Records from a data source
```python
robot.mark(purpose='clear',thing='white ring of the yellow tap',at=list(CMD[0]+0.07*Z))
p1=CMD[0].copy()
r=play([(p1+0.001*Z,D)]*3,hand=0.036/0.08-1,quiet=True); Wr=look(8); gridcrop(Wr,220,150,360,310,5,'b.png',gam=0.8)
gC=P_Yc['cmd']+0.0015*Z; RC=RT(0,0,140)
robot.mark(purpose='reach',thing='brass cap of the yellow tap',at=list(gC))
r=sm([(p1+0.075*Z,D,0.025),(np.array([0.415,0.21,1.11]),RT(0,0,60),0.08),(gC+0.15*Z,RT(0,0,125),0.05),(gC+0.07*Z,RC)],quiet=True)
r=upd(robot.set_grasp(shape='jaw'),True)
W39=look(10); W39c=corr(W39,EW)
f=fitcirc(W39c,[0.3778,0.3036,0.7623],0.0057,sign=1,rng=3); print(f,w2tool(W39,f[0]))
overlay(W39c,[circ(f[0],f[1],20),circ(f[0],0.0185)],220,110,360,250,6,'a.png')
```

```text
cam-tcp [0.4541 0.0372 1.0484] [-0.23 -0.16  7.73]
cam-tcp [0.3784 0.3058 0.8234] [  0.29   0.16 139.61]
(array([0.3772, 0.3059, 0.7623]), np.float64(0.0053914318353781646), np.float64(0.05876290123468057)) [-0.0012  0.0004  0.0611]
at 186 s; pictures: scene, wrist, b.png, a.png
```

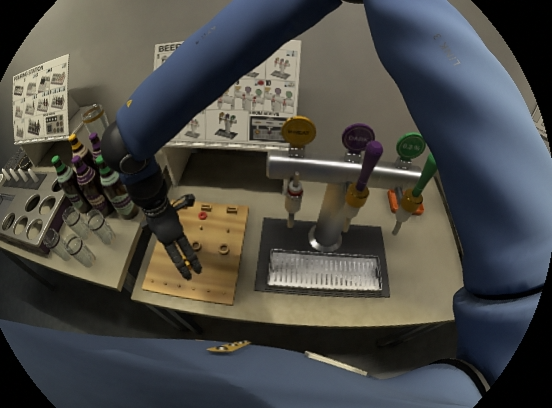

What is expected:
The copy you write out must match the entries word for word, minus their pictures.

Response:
```python
robot.mark(purpose='clear',thing='white ring of the yellow tap',at=list(CMD[0]+0.07*Z))
p1=CMD[0].copy()
r=play([(p1+0.001*Z,D)]*3,hand=0.036/0.08-1,quiet=True); Wr=look(8); gridcrop(Wr,220,150,360,310,5,'b.png',gam=0.8)
gC=P_Yc['cmd']+0.0015*Z; RC=RT(0,0,140)
robot.mark(purpose='reach',thing='brass cap of the yellow tap',at=list(gC))
r=sm([(p1+0.075*Z,D,0.025),(np.array([0.415,0.21,1.11]),RT(0,0,60),0.08),(gC+0.15*Z,RT(0,0,125),0.05),(gC+0.07*Z,RC)],quiet=True)
r=upd(robot.set_grasp(shape='jaw'),True)
W39=look(10); W39c=corr(W39,EW)
f=fitcirc(W39c,[0.3778,0.3036,0.7623],0.0057,sign=1,rng=3); print(f,w2tool(W39,f[0]))
overlay(W39c,[circ(f[0],f[1],20),circ(f[0],0.0185)],220,110,360,250,6,'a.png')
```

```text
cam-tcp [0.4541 0.0372 1.0484] [-0.23 -0.16  7.73]
cam-tcp [0.3784 0.3058 0.8234] [  0.29   0.16 139.61]
(array([0.3772, 0.3059, 0.7623]), np.float64(0.0053914318353781646), np.float64(0.05876290123468057)) [-0.0012  0.0004  0.0611]
at 186 s; pictures: scene, wrist, b.png, a.png
```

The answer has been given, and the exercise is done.